Le grand retard dans la course à la vaccination est l'Afrique, où le vaccin brille encore par son absence. L'OMS et les centres africains de contrôle des maladies mettent en garde contre un retard qui pourrait se faire sentir. En raison de la rareté des ressources pour obtenir et maintenir les doses sans rompre la chaîne du froid, de l'absence d'accords bilatéraux avec les laboratoires et des problèmes d'acceptation par la population, l'idée d'obtenir l'immunité des troupeaux sur le continent africain l'année prochaine est pratiquement exclue. Phiona Atuhewbe, responsable de l'introduction de nouveaux vaccins à l'OMS en Afrique, déclare qu'"il n'est pas réaliste de croire que nous atteindrons 60 % de la population vaccinée en un an", et pour y parvenir, Phiona Atuhewbe reconnaît qu'il faudrait au moins 12 000 millions de dollars (9 800 millions d'euros), ce dont les gouvernements africains ne disposent pas.     

AstraZeneca pourrait être la solution

Pour l'Organisation mondiale de la santé, la solution pourrait venir du vaccin d'AstraZeneca.

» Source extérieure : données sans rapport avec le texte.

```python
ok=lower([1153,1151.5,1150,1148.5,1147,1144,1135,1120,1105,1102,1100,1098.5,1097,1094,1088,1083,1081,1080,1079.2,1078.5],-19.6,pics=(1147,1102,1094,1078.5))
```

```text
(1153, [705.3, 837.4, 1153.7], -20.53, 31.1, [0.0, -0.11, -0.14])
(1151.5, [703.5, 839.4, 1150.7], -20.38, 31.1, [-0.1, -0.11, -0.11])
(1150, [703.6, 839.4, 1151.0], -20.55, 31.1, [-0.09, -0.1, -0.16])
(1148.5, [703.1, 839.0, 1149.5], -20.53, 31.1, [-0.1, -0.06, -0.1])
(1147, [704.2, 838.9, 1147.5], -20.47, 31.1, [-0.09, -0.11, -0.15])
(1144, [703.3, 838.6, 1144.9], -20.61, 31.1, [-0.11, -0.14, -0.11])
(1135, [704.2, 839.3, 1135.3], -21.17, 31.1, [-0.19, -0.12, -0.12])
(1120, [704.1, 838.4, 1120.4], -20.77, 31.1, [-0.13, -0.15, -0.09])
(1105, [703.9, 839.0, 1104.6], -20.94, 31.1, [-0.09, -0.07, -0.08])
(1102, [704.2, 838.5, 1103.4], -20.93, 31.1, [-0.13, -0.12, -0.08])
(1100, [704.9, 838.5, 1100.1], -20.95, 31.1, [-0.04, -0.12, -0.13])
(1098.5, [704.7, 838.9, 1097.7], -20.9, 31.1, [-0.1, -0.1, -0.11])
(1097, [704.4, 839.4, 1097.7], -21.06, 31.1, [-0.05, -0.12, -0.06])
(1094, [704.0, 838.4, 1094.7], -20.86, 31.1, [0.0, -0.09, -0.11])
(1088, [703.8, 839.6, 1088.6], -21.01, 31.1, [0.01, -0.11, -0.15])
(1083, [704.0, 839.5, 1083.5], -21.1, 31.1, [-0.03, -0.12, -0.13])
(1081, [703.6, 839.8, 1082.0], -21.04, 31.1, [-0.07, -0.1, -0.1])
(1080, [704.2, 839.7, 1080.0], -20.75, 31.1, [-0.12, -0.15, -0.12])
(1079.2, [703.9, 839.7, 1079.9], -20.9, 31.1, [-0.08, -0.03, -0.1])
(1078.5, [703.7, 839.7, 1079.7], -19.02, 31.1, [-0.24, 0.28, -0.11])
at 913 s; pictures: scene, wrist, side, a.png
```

Il est moins cher que les autres, plus facile à distribuer et à conserver que les vaccins Pfizer-BioNTech et Moderna, qui sont plus complexes et technologiques. Selon les données du Center for Global Health Innovation de l'Université de Duke, plus de la moitié des vaccins ont été acquis par les pays riches (représentant 14 % de la population mondiale).

La libération des brevets et de la propriété intellectuelle des vaccins permettrait leur production générique pour les pays pauvres. Une initiative qui, pour l'instant, a été rejetée par les grandes entreprises pharmaceutiques. Miriam Alía, responsable de la vaccination à Médecins Sans Frontières, estime que "l'arrêt temporaire des brevets est essentiel pour garantir que les pays à faible revenu aient accès au vaccin". Le débat est ouvert ces jours-ci à l'Organisation mondiale du commerce, suite à une initiative de l'Inde et de l'Afrique du Sud - soutenue par plus d'une centaine de pays - qui demandent que le vaccin soit considéré comme un bien public.